1. 12689 POINTS
    Ted Ratliff
    Owner, SFS Associates,
    An annuity by itself is only worth the paper it is printed on.  It is your money that funds it and makes it valuable.  With an annuity, you place your money with the insurance company, they invest it and pay you interest on the money.  An annuity is only "worth" what you put into it plus interest.
    Answered on May 26, 2013
  2. 0 POINTS
    David RacichPRO
    Fountain Hills, Arizona
    Annuities are insurance products (with variable annuities are insurance products and a security.) Non-qualified annuities feature tax deferral. The deposits in annuities can be credited with an interest rate, an indices (domestic and/or foreign) or equities/bonds in separate sub accounts in variable annuities.

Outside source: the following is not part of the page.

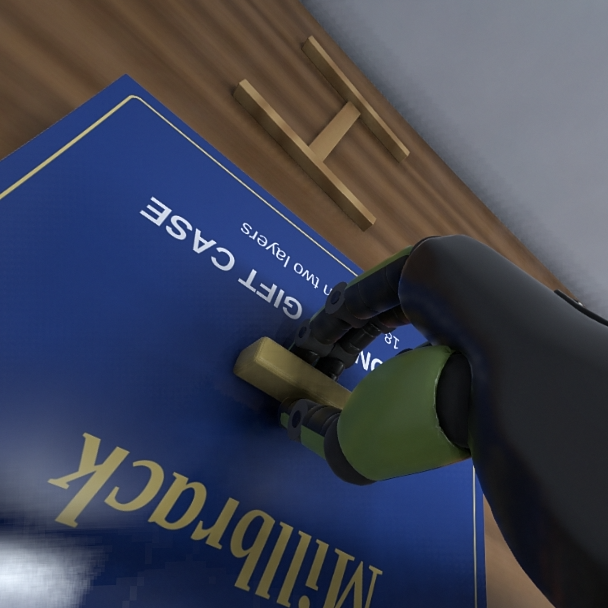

Your deposits and the credited performance are tied to the value of you annuity account. 

    Answered on May 26, 2013
  3. 37376 POINTS
    David G. Pipes, CLU®, RICP®
    Business Development Officer, T.D. McNeil Insurance Services, Fresno, California
    This is a very important issue because many people buy annuities to increase their return on deposits. An annuity has a current value. The annuity can be surrendered for that value minus any surrender charges that might be applicable (these are detailed in the contract.) Once the annuity has commenced paying monthly payments to the annuitant it cannot be surrendered under most circumstances.